Was Sin Inevitable?

by Parker 64 Replies latest watchtower bible

  • Carmichael
    Carmichael

    pistolpete:

    Hey Carmichael,

    Liked all the information you have posted on why Jews didn’t accept Jesus....Now I know why it’s very hard to mesh the Hebrew Scriptures with the Greek scriptures.

    Thanks.

    The theology is called "public revelation." It differs from Christianity's "divine revelation" which can be private (a personal vision seen by a single prophet, like Jesus, or even a select few, like Peter, James, and John claiming to witness the Transfiguration or the Eight Witnesses who claimed to have seen the Golden Plates of the Book of Mormon).

    Public revelation is not necessarily divine, and in fact, most Jews don't believe it is. To illustrate, except for the Ultra-Orthodox, Jews don't believe the Torah was divinely inspired as Christians do. They believe it was a product of the Jewish people. It was what our ancient teachers and sages believed that "God" required of the nation of Israel in order for us to be a nation of just people, even though these ancient teachers and sages held this concept of "God" to be ineffable. Today the spectrum of modern Judaism outside of Orthodoxy holds that God is either some sort of Person, Beginning or Power, but still ineffable and not the author of the Torah or any of the Bible books.

    The nation as a whole, however, received this "revelation" through its teachers and sages. Sometimes they were called Prophets. Other times they were just scribes. Nevertheless, the nation of Israel as a whole recognized the teaching as authoritative. The Orthodox have their own view of this form of revelation and see it as a supernatural event that occurred publicly before Israel. Whichever form, however, it is never hidden and requires national recognition.

    "Divine revelation," basically, is Christian, and involves a supernatural event. It often occurs to a prophet or a chosen few. It can involve supernatural visions, voices, miracles, healings, etc., that are usually given approval by a hierarchal authority. Divine revelation must be accepted by masses after it has been witnessed and approved by the few.

    Jesus of Nazareth received his so-called Messiah-ship via "divine revelation" and not "public revelation." Jews do not accept private, so-called divine revelations given to the few. The teaching of the Messiah is that the Messiah was to be heralded publically, not privately.

    Today, modern Jews don't believe there will ever be a monarchy over Israel. The belief in the coming Messiah is seen to be a future hope in world peace, not in the coming of a personal monarch.

  • pistolpete
    pistolpete

    Hey Carmichael

    The Jews didn't believe Jesus was the Messiah is because the historical Jesus of Nazareth was nothing like the Gospel Jesus

    Could you shed some light on what you mean by the historical Jesus was nothing like the Gospel Jesus?

    Are the Gospel stories of Jesus just made up?

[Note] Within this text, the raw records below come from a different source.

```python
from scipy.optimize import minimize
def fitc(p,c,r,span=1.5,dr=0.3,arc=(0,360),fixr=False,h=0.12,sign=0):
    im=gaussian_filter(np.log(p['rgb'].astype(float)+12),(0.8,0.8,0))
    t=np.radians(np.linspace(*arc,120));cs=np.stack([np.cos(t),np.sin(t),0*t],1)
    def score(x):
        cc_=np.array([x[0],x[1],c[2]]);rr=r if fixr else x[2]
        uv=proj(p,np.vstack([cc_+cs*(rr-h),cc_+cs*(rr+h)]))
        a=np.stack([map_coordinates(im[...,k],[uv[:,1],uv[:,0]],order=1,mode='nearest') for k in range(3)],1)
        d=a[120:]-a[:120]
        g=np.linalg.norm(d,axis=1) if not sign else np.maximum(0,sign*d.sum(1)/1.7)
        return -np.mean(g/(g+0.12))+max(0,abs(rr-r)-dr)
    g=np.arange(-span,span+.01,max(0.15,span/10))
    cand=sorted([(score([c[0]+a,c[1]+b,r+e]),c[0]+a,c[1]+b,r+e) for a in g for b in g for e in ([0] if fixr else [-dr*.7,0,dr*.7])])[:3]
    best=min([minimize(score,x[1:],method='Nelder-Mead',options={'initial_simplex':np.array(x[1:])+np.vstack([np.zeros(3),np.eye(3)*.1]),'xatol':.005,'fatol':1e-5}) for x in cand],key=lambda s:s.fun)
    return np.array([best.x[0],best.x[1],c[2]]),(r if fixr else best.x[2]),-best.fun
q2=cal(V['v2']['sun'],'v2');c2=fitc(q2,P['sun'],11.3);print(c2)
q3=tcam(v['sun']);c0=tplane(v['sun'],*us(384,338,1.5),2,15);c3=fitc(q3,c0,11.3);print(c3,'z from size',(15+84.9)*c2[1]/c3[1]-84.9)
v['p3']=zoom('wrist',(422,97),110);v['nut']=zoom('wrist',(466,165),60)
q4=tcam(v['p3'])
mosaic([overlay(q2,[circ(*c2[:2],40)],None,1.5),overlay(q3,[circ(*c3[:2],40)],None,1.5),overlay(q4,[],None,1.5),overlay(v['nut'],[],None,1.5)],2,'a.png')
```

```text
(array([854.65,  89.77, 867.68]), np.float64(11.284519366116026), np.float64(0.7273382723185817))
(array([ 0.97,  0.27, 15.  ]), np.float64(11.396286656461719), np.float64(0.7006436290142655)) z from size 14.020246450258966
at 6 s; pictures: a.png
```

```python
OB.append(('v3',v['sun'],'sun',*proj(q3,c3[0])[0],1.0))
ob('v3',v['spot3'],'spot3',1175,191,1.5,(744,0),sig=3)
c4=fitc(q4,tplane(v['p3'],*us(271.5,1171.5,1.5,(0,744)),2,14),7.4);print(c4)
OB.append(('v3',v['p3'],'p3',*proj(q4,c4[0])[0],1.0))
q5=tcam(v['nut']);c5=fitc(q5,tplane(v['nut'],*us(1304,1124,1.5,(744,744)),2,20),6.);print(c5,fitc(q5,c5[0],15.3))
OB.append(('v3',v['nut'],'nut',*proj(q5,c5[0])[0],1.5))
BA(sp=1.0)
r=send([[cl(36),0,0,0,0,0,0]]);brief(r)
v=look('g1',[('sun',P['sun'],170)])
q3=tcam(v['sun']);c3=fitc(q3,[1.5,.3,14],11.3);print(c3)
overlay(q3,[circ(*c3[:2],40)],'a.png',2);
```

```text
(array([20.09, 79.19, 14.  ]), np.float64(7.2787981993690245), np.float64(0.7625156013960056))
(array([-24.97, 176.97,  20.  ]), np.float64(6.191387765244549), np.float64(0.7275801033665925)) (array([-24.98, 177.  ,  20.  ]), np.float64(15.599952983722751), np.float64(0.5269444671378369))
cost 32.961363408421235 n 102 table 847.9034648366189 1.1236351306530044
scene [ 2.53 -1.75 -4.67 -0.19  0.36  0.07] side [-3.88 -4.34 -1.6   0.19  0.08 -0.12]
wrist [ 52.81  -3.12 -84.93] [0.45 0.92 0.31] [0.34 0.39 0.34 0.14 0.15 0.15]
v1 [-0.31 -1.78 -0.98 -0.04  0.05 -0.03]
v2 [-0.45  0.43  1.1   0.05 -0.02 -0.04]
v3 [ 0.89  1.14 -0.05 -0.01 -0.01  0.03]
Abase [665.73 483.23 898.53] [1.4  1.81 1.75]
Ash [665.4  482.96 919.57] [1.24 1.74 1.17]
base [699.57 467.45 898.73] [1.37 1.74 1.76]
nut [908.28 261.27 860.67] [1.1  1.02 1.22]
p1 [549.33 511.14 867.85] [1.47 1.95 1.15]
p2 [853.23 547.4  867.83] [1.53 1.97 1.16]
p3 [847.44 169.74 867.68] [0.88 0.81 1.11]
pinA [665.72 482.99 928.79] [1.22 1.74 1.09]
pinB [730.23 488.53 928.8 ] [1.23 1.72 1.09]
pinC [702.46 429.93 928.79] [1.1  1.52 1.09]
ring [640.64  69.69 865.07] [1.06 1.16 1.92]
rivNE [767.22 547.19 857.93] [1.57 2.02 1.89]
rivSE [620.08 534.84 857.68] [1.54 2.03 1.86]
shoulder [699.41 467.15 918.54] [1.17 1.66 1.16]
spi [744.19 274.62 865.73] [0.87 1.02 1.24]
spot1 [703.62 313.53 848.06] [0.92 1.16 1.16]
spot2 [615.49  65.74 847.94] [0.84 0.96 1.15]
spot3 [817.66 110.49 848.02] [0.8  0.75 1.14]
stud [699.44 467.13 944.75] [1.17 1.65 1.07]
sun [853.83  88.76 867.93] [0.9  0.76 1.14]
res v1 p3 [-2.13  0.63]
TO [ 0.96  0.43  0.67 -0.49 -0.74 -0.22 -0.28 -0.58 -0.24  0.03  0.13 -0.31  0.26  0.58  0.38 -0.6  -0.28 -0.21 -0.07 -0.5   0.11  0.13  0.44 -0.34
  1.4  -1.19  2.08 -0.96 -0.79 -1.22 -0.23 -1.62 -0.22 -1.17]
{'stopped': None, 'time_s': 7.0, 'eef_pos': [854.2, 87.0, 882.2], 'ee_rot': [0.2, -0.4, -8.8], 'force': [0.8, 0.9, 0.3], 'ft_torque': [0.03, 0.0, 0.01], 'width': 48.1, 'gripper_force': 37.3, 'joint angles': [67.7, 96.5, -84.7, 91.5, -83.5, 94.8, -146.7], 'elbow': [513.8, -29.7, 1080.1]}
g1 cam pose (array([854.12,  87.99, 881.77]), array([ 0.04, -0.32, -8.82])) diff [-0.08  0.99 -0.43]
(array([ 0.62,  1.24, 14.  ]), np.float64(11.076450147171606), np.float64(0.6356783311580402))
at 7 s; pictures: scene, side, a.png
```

    Was Jesus just a preacher like Charles Russell and then Christians added the story of Jesus resurrecting Lazarus, feeding thousands with a few fishes and bread, walking on water and so on?

    OR--was Jesus just another Ron Hubbard who turned religious, became a preacher, and just happened to attract a small group of people who just by coincidence grew into this world-wide phenomena called----CHRISTIANS?

  • Carmichael
    Carmichael

    The majority of scholars who weigh in on the subject, whether they are religious or not, believe that Jesus of Nazareth was a historical person. Judaism tends to agree.

    I don't know anything beyond this personally, but I do know that the Gospels, from a critical Christian take, are not viewed as 100% historical. They can't be as none of them agree with one another.

    There are things in the Gospels that even Christian scholars know are not historical. This is just one example.

    Matthew chapter 21, the famous and most important triumphant entry into Jerusalem by Jesus, celebrated every Palm Sunday by Christians, read as follows:

    When they drew near Jerusalem and came to Bethphage on the Mount of Olives, Jesus sent two disciples, saying to them, “Go into the village opposite you, and immediately you will find an ass tethered, and a colt with her. Untie them and bring them here to me. And if anyone should say anything to you, reply, ‘The master has need of them.’ Then he will send them at once.”
    This happened so that what had been spoken through the prophet might be fulfilled:
    “Say to daughter Zion,
    ‘Behold, your king comes to you,
    meek and riding on an ass,
    and on a colt, the foal of a beast of burden.’”
    The disciples went and did as Jesus had ordered them. They brought the ass and the colt and laid their cloaks over them, and he sat upon them.--Matthew 21:1-7, New American Bible, official Roman Catholic Version in the USA.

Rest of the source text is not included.